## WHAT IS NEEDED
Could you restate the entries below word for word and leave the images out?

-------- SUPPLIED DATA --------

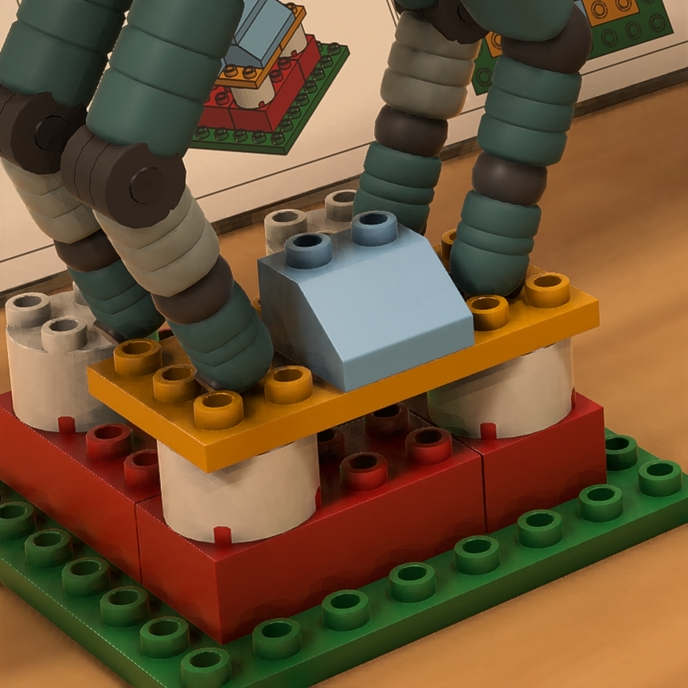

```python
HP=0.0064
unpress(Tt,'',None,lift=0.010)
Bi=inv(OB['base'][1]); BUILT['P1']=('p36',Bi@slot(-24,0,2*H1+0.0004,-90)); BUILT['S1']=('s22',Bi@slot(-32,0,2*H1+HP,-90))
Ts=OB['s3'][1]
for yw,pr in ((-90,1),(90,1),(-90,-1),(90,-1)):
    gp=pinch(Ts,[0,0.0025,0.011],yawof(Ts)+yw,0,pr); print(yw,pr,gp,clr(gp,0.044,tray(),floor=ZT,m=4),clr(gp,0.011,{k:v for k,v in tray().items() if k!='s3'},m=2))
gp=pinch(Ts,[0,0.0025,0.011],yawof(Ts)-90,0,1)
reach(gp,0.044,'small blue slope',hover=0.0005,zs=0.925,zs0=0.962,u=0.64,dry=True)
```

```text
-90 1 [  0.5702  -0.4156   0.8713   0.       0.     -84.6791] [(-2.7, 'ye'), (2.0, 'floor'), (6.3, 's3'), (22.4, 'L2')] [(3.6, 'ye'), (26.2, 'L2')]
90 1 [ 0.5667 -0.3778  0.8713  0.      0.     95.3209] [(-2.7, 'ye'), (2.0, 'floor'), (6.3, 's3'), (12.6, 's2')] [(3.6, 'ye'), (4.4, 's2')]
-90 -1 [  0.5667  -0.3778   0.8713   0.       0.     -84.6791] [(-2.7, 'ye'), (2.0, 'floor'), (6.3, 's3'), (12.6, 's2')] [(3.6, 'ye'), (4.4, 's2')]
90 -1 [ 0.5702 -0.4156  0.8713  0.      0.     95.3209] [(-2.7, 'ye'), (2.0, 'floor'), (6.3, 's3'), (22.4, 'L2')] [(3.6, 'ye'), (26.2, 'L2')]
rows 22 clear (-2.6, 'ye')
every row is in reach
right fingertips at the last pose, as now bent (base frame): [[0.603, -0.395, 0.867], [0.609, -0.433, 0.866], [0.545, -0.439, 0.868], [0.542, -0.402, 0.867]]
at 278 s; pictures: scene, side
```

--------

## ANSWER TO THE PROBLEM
```python
HP=0.0064
unpress(Tt,'',None,lift=0.010)
Bi=inv(OB['base'][1]); BUILT['P1']=('p36',Bi@slot(-24,0,2*H1+0.0004,-90)); BUILT['S1']=('s22',Bi@slot(-32,0,2*H1+HP,-90))
Ts=OB['s3'][1]
for yw,pr in ((-90,1),(90,1),(-90,-1),(90,-1)):
    gp=pinch(Ts,[0,0.0025,0.011],yawof(Ts)+yw,0,pr); print(yw,pr,gp,clr(gp,0.044,tray(),floor=ZT,m=4),clr(gp,0.011,{k:v for k,v in tray().items() if k!='s3'},m=2))
gp=pinch(Ts,[0,0.0025,0.011],yawof(Ts)-90,0,1)
reach(gp,0.044,'small blue slope',hover=0.0005,zs=0.925,zs0=0.962,u=0.64,dry=True)
```

```text
-90 1 [  0.5702  -0.4156   0.8713   0.       0.     -84.6791] [(-2.7, 'ye'), (2.0, 'floor'), (6.3, 's3'), (22.4, 'L2')] [(3.6, 'ye'), (26.2, 'L2')]
90 1 [ 0.5667 -0.3778  0.8713  0.      0.     95.3209] [(-2.7, 'ye'), (2.0, 'floor'), (6.3, 's3'), (12.6, 's2')] [(3.6, 'ye'), (4.4, 's2')]
-90 -1 [  0.5667  -0.3778   0.8713   0.       0.     -84.6791] [(-2.7, 'ye'), (2.0, 'floor'), (6.3, 's3'), (12.6, 's2')] [(3.6, 'ye'), (4.4, 's2')]
90 -1 [ 0.5702 -0.4156  0.8713  0.      0.     95.3209] [(-2.7, 'ye'), (2.0, 'floor'), (6.3, 's3'), (22.4, 'L2')] [(3.6, 'ye'), (26.2, 'L2')]
rows 22 clear (-2.6, 'ye')
every row is in reach
right fingertips at the last pose, as now bent (base frame): [[0.603, -0.395, 0.867], [0.609, -0.433, 0.866], [0.545, -0.439, 0.868], [0.542, -0.402, 0.867]]
at 278 s; pictures: scene, side
```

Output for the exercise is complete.